Tuesday, April 25, 2017

Bonding with Your Story's Characters 1 - Nine ways to deepen your connections

I spent this last weekend with writers, and I learned more about their heroes, heroines, and villains than their loved ones. That makes sense, right? Writers, caught up with the characters who are dominating of their current manuscripts, should have them top of mind.

But it occurred to me that I often end up talking with non-writers about characters from their favorite novels, movies, and television shows. It can get pathological, I suppose, but it makes sense that people are devoted to their fictional friends. They often know more about these characters than they do about loved ones, especially in the cases of novels and short stories where they get glimpses of thoughts, unfiltered.

I feel my own strongest stories are where I get to know my characters inside and out. In fact, I'm often driven to keep writing stories when things aren't going well -- I'm stuck, the emotions are difficult, I can't solve a plot problem, my opinion of the story is at a low, or words aren't flowing -- because of my familiarity with the characters. Because I have bonded with the characters. Often to the point where they are talking to me and won't be turned away.

Except when you have something urgent in real life, being bonded to your story's characters is an advantage. And, although the bonding can happen immediately -- at first sight? -- for me, it usually is the result of imagining a lot of scenes, working through chapters, or deliberately interviewing characters.

Friends of mine bond by other means. Some can take an abstract worksheet (age, eye color, place in family, education, etc.) and assemble the details so they draw breath. Others, who have powerful visual imaginations, clip pictures from magazines and put together characters that way. (Remember how Truman in The Truman Show reconstructed the image of his true love, Sylvia?) Many writers base their characters on people they've met or composites of real people.

Knowing a character and learning enough so that character comes to life on the page is an achievement, but I think bonding with a character can take more. How do we, as writers connect on a level where it is impossible to turn away? Where are time is given generously? Where we'll stretch our imaginations? Where we'll do whatever is necessary to give our characters the best (stories) and won't be satisfied with anything less than excellence?
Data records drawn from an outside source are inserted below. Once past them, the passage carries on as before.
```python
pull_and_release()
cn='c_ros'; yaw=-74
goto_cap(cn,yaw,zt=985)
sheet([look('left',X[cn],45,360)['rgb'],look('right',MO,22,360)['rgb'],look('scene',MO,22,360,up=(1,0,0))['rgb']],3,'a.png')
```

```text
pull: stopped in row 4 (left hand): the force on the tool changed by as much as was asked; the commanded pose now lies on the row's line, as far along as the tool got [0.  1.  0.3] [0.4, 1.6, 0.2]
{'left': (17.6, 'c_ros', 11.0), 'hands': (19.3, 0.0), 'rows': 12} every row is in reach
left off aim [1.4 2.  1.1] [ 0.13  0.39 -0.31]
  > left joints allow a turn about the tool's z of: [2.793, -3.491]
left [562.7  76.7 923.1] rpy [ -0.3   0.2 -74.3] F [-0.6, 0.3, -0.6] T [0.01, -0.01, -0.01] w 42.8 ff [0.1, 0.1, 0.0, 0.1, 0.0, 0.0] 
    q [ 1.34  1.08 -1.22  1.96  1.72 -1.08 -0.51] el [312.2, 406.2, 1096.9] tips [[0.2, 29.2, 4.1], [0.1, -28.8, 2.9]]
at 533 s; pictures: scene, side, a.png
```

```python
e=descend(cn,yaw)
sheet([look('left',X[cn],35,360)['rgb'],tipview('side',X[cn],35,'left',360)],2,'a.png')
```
I've looked over some of the elements of real life bonding, and I've thought about these in terms of story characters:
  • Investment - The more time, energy, and imagination we put into a relationship, the more likely an intense bond will result. This is the point behind courtship, right? And, ideally, parents invest in their kids to the point where an intense, unbreakable connection is formed.
  • Communication - I interview characters repeatedly as I work on a book or a script. And, when they  whisper in my ear unbidden, I listen. 
  • Commonality - How often to you meet new people and probe to find out if they know people you know, have visited or lived in places you're familiar with, have professional connections, or just shared interests? If you deliberately find out how what you have in common with your characters, it will help you to connect with them. 
  • Concern - I don't know how you write a story where you don't, personally, care about what the protagonist goes through or how he or she ends up. And, while you probably aren't rooting for your villain's success, caring about him or her can create a valuable bond. I'll add that developing empathy, so you can share the emotional highs and lows of characters, can add to the power of a story. I often will revisit a scene and make a point of re-experiencing the conflict through a different character.
  • Tolerance - If you don't have characters whose views and values you don't share, your story will lack dimension. And, if you can only see your points of disagreement, you'll never connect with characters who are different in fundamental ways from you.
  • Reliability - Characters need to have some stable traits and values, even to the point of predictability. While the best stories usually have characters who go through important changes, they remain, fundamentally, the same people at the end.
  • Surprise/Mystery - At the same time, if your main characters don't surprise readers from time to time and are completely transparent, they'll be boring. Secrets are good. And, though the writer should know a lot more than the readers, I think there is a great benefit to having characters who surprise and fail to cooperate with the writers on occasion. This makes the writer/character relationship more interesting. And it creates healthy curiosity.
  • Mutual dependence - My characters rely on me to tell their stories with respect and authenticity. I depend on them to choose, act, and feel.
  • Shared work/risk - Few things pull people together more than working together and facing common risks. I watch to see if my characters are pushing hard to participate in my stories, including going to extremes. I strive not to go halfway in the work of creating all aspects of the experience readers will have to they can participate in the lives of the characters, something my best characters demand. And I make it personal, taking the risk of revealing myself, taking chances with difficult material, and experimenting with storytelling techniques.
I hope this list intrigues you. I'll explore it in future posts, giving examples of how it applies to protagonists, villains, and secondary characters. I'll also share some of the open-ended questions I use to connect more deeply with my characters.